La manifestation initiée par Maurice Kamto, leader de l’opposition politique au Cameroun, a bien eu lieu. Malgré les menaces du pouvoir d’user et d’abuser de sa force, une foule a pris le risque de descendre dans la rue, de défier l’autorité et de répondre favorablement à l’appel de celui qui incarne à leurs yeux un Cameroun nouveau.
Certes, la peur a dissuadé de nombreuses personnes. Mais, dans un pays où aucune manifestation de l’opposition politique n’est tolérée, Maurice Kamto peut se réjouir de la détermination de ceux qui ont osé braver les menaces. Il sort grandi de cette nouvelle épreuve.
Cette manifestation aurait pu, de manière consensuelle, réunir tous les partis de l’opposition politique. Beaucoup n’ont pas voulu s’associer au MRC. Ils ont eu tort. L’histoire donnera raison à ceux qui ont participé. Car, qu’on le veuille ou non, les conditions sont réunies pour une alternance politique qui conduira vers l’émergence d’un Cameroun à la traîne.
Les raisons d’une manifestation pacifique et responsable
Que peut-on bien reprocher au régime du Renouveau ? La liste est longue. Mais nous formulerons les griefs les plus récurrents :
- L’usure du pouvoir après 38 ans de règne sans partage ;
- Les acteurs politiques indéboulonnables ;
- L’absence de Paul Biya sur la scène politique nationale, africaine et internationale (on ne peut pas diriger un pays en s’enfermant dans son palais) ;
- La pauvreté organisée ;
- Le pillage méthodique de la fortune publique ;
- Une justice aux ordres ;
- Un scrutin électoral faussé d’avance :
- La gestion opaque des richesses du pays ;
- L’absence de perspectives et de volonté politique pour un changement ;
- La corruption endémique ;
- Le tribalisme ;
- Les inégalités sociales ;
- La guerre au Noso ;
- Le non renouvellement des cadres politiques et des gestionnaires de la fortune publique, etc.
Cette liste n’est pas exhaustive. Mais elle reflète assez bien les maux qui minent une vieille autocratie incapable de se remettre en cause car elle est pilotée d’octogénaires. Or, l’âge médian au Cameroun, pays jeune, est de 19 ans. Un octogénaire peut-il encore gérer une population de jeunes loups irascibles et aux dents pointues qui naviguent, à travers Internet, dans un monde sans frontière ?

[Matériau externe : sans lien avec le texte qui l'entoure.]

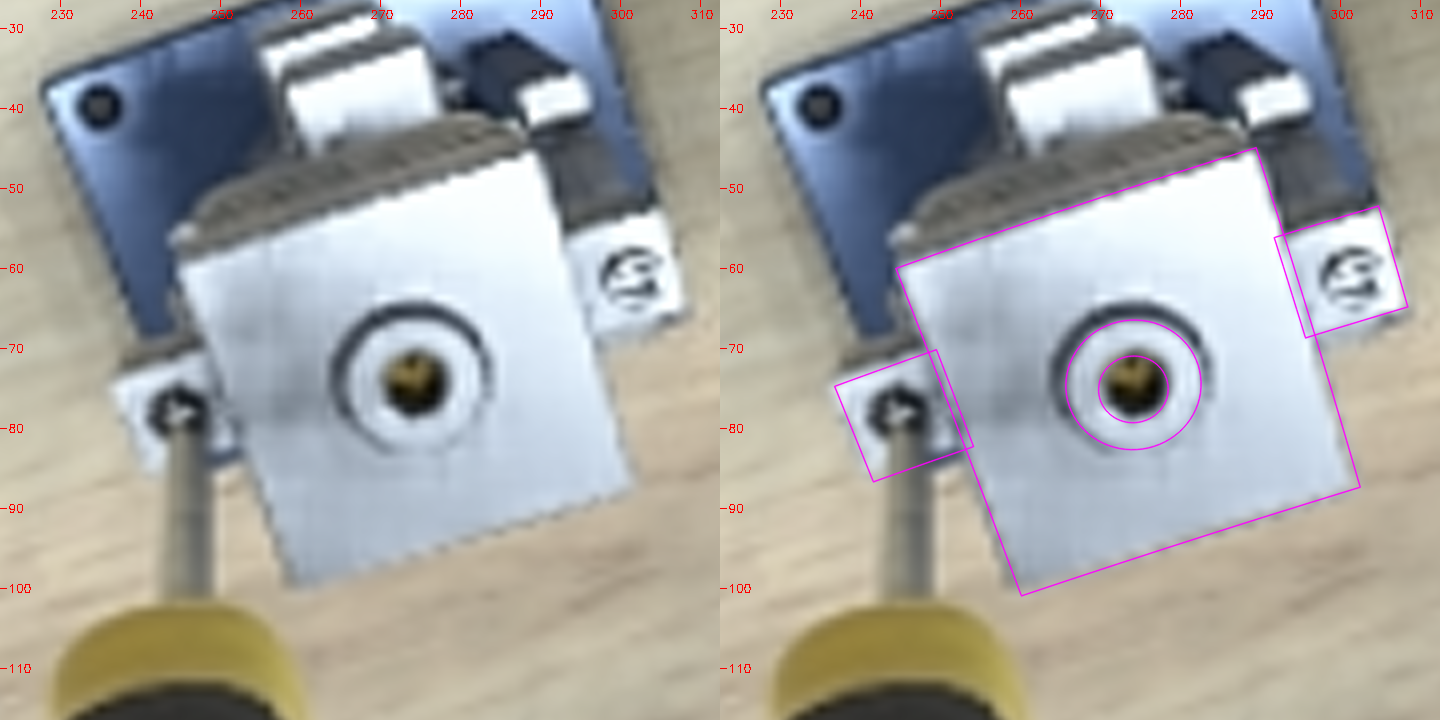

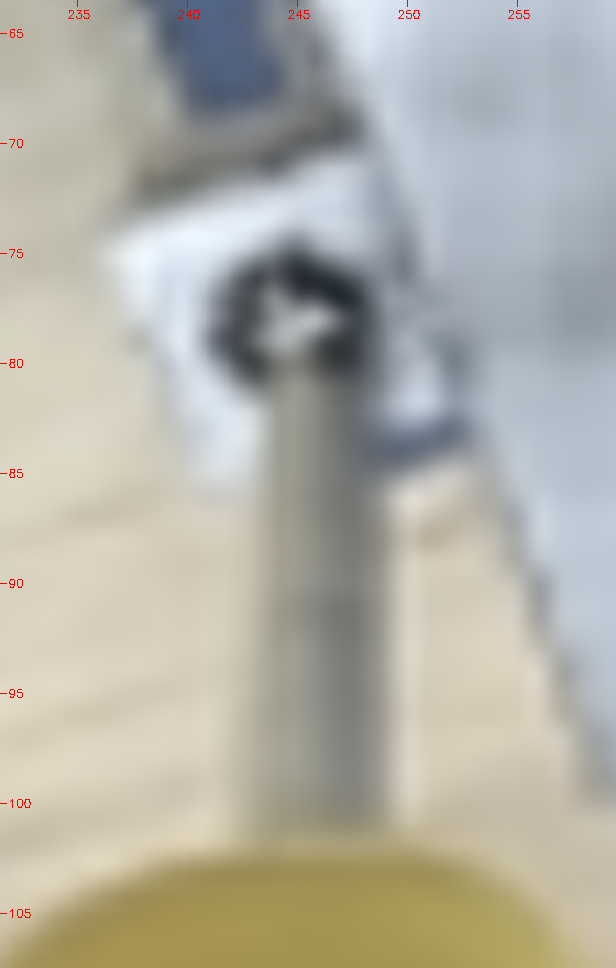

Certains s’empresseront de dire que la manifestation du 22 septembre est un flop. Ils ont tort d’apporter des jugements sommaires dans un climat refroidi par la peur, les menaces, les injonctions et la brutalité des forces de l’ordre. Un sentiment de frustration anime toujours celles et ceux qui n’ont pu manifester. Des femmes et des hommes ont été séquestrés et muselés. Maurice Kamto a été embastillé dans son domicile. D’autres cadres du MRC n’ont pu rejoindre la manifestation. La police en éveil siégeait à leurs domiciles.
Le Comité pour la Protection des Journalistes (CPJ) a dénoncé l’arrestation de quatre journalistes qui exerçaient leur métier d’informer. Certains médias déplorent des morts et des arrestations arbitraires et plusieurs cas de violation de droit de l’homme ont été signalés. Face à tous ces abus, le pouvoir peut-il encore se réjouir de l’ordre républicain rétabli ?
La manifestation pacifique du 22 septembre 2020 n’est qu’une première étape d’un long et patient processus vers l’alternance politique. C’est l’expression de toutes les frustrations d’une population muselée.
L’histoire retiendra que Maurice Kamto est l’homme politique qui a amorcé une prise de conscience pour le réveil des esprits étouffés, zombifiés et chosifiés par un régime autocratique en organisant une manifestation pacifique. Il rejoint ainsi le Panthéon des grands hommes que l’histoire va glorifier. N’en déplaise les esprits chagrins, notre histoire commune retiendra que cette journée inaugure des luttes pour un changement radical de gouvernance.
La manifestation du 22 septembre augure des lendemains meilleurs pour le Cameroun et pour la révolution de consciences pour un monde plus solidaire et plus équitable. Elle est le prélude d’un nouveau paradigme rêvé par une jeunesse ambitieuse que les peurs ne sauraient refroidir.